The 2024 update to the International Plumbing Code is not a minor clarification. It is a direct response to years of real-world failures, disputes, and liability claims tied to expansive soil conditions. If you design, specify, or build in regions where soil movement is a known risk, this change deserves your full attention.
The new language makes one thing clear: burying plumbing under isolated slabs without proper isolation is no longer acceptable. And this is not happening in a vacuum. It builds on existing requirements while closing gaps that have caused long-term structural and plumbing failures.
Let’s break down what this code change really means, why it was introduced, and how professionals should respond.
What the New 2024 IPC Language Does
Expansive soils move. They swell, shrink, and shift with moisture variation. Structural engineers have long addressed this by designing isolated slabs, often using void forms or crawlspaces, so the slab can remain structurally independent from soil movement.
The problem is that plumbing systems did not always receive the same level of protection.
- In many projects, plumbing was buried under isolated slabs as if the soil would behave predictably. When it didn’t, pipes cracked, joints failed, and transitions tore apart. Owners filed claims. Engineers and design professionals were pulled into disputes over whether plumbing should have been isolated in the first place.
- The 2024 update addresses this head-on by explicitly requiring isolation of plumbing under isolated slabs, reinforcing protections already implied in the plumbing code's expansive soil provisions.
- The new language, proposed by structural engineering organizations and supported by multiple professional bodies, removes ambiguity.
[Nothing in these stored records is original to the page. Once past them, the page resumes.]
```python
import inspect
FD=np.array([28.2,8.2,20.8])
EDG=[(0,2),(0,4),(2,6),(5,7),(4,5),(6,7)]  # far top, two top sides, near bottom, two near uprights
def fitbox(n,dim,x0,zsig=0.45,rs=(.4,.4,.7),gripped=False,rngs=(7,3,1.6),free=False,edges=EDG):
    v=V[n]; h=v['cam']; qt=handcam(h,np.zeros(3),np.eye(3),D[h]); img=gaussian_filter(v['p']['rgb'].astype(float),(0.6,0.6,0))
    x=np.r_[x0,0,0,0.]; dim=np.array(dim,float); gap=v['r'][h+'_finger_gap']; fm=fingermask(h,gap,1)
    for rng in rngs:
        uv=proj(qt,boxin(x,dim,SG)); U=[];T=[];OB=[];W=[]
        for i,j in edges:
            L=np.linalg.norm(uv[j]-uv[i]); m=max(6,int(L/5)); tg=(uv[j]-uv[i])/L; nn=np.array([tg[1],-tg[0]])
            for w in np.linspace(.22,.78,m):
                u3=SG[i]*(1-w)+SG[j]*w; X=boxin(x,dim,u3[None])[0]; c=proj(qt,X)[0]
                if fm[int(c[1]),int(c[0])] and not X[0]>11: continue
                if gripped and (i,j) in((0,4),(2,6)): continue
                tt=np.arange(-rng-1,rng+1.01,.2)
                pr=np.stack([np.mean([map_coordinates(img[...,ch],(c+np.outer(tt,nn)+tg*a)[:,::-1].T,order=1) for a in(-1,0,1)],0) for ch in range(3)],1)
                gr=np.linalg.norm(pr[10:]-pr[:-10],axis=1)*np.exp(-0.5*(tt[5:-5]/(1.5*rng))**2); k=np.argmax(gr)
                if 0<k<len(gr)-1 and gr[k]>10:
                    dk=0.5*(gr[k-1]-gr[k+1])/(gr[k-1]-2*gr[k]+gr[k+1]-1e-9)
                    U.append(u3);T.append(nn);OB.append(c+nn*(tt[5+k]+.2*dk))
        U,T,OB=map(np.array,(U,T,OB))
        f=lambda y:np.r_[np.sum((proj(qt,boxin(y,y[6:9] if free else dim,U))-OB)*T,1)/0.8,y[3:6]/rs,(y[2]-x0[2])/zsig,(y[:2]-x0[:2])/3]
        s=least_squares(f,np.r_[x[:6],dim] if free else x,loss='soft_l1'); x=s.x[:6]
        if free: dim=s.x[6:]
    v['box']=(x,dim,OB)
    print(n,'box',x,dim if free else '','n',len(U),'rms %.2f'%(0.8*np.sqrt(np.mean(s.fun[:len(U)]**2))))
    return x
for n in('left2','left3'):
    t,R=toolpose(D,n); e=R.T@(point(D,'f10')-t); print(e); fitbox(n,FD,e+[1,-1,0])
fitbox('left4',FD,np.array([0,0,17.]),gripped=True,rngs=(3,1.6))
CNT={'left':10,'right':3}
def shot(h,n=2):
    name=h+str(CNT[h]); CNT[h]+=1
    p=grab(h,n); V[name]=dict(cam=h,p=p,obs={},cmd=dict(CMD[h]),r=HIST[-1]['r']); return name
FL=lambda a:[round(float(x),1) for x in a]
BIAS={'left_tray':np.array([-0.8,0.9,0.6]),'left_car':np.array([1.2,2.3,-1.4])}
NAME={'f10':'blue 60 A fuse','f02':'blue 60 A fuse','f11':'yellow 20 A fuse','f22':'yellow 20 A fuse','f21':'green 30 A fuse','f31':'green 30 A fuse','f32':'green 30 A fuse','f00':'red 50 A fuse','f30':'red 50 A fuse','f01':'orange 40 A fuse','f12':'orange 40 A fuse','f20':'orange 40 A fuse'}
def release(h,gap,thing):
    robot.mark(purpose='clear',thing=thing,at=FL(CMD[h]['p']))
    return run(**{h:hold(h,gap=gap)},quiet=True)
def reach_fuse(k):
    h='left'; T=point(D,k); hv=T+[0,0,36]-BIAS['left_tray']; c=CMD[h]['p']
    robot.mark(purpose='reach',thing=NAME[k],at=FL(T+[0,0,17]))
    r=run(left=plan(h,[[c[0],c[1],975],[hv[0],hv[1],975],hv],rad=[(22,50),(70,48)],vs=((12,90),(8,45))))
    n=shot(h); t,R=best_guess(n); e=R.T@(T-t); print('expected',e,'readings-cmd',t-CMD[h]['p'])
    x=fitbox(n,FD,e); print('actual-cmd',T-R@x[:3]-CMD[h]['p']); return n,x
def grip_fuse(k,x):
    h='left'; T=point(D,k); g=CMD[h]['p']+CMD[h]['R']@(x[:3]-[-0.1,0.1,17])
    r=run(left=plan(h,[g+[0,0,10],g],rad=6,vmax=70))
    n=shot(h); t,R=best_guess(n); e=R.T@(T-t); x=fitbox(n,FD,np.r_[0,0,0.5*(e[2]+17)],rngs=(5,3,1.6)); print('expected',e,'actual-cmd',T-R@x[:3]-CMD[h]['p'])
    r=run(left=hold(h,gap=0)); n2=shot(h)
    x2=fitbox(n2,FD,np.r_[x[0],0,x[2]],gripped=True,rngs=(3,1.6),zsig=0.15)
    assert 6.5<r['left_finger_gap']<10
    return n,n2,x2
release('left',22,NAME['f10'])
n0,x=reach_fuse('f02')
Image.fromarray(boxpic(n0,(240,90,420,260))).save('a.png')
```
- It explicitly requires that plumbing under isolated slabs must be isolated from expansive soil movement. This is in addition to the existing IPC language that already mandates protection of plumbing systems from expansive soil damage.
In simple terms, the code now says what many professionals have learned the hard way: if the slab is isolated from soil movement, the plumbing beneath it must be isolated too.
This change shifts the expectation from best practice to baseline compliance.
The Risk of Ignoring Isolation
Before this update, some projects relied on flexible assumptions. Maybe soil movement would be minimal. Maybe the pipe material would absorb the stress. Maybe nothing would happen.
Those “maybes” led to failures.
When plumbing is restrained by soil that moves independently of an isolated slab, stress concentrates at joints, penetrations, and transitions. Over time, even small movements can cause leaks that remain hidden until significant damage occurs.
From a liability standpoint, the new plumbing code's expansive soil requirements raise the bar. If isolation is now explicitly required, failure to address it becomes much harder to defend.
Why This Matters to Engineers and Designers
This update is especially relevant for mechanical engineers, plumbing designers, and structural engineers working on slab-on-grade systems in expansive soil regions.
Structural engineers already design slabs assuming soil movement will occur. The plumbing design now needs to reflect that same assumption.
Mechanical engineers should be coordinating closely with structural designs to ensure plumbing is not inadvertently locked into moving soil while the slab remains isolated. The code now expects that level of coordination.
This is not about overdesign. It is about aligning plumbing systems with the same movement logic used in the structure itself.
Contractors and Builders Are Affected Too
From a construction standpoint, the update also impacts sequencing and installation decisions.
If plumbing is installed before the slab is poured, isolation must be addressed during framing and rough-in. If plumbing is installed after the slab is complete, details must still ensure it is not bearing on soil that will move independently.
Ignoring these requirements can lead to failed inspections, rework, or worse, long-term performance issues that surface years later. The plumbing code expansive soil update pushes everyone toward more deliberate planning instead of field improvisation.
How This Code Change Protects Everyone
While code changes often feel restrictive, this one provides clarity.
Owners benefit from systems that perform as expected over the life of the building. Engineers gain clearer standards that reduce ambiguity and professional risk. Contractors have defined requirements instead of vague expectations.
Most importantly, plumbing systems are treated as critical infrastructure, not an afterthought buried beneath an isolated slab.
The new language acknowledges what experience has already proven: expansive soil behavior must be designed around, not ignored.
What Professionals Should Do Now
If you work in regions with expansive soils, now is the time to revisit standard details and specifications.
Review how plumbing is routed under isolated slabs. Evaluate whether isolation is clearly addressed in both design and installation. Ensure transition points between isolated and non-isolated conditions are not left vulnerable.
The 2024 IPC update does not introduce a new problem. It formalizes a solution to an old problem.
By aligning plumbing design with the realities of expansive soil movement and the updated plumbing code's expansive soil requirements, professionals can deliver systems that are safer, more durable, and far less likely to fail.
Final Thought
The ban on buried, non-isolated plumbing under isolated slabs is not about compliance for compliance’s sake. It’s about learning from years of failures and codifying better outcomes.
The 2024 International Plumbing Code makes it clear: if soil moves, plumbing must be protected accordingly. Designing with that principle in mind is no longer optional.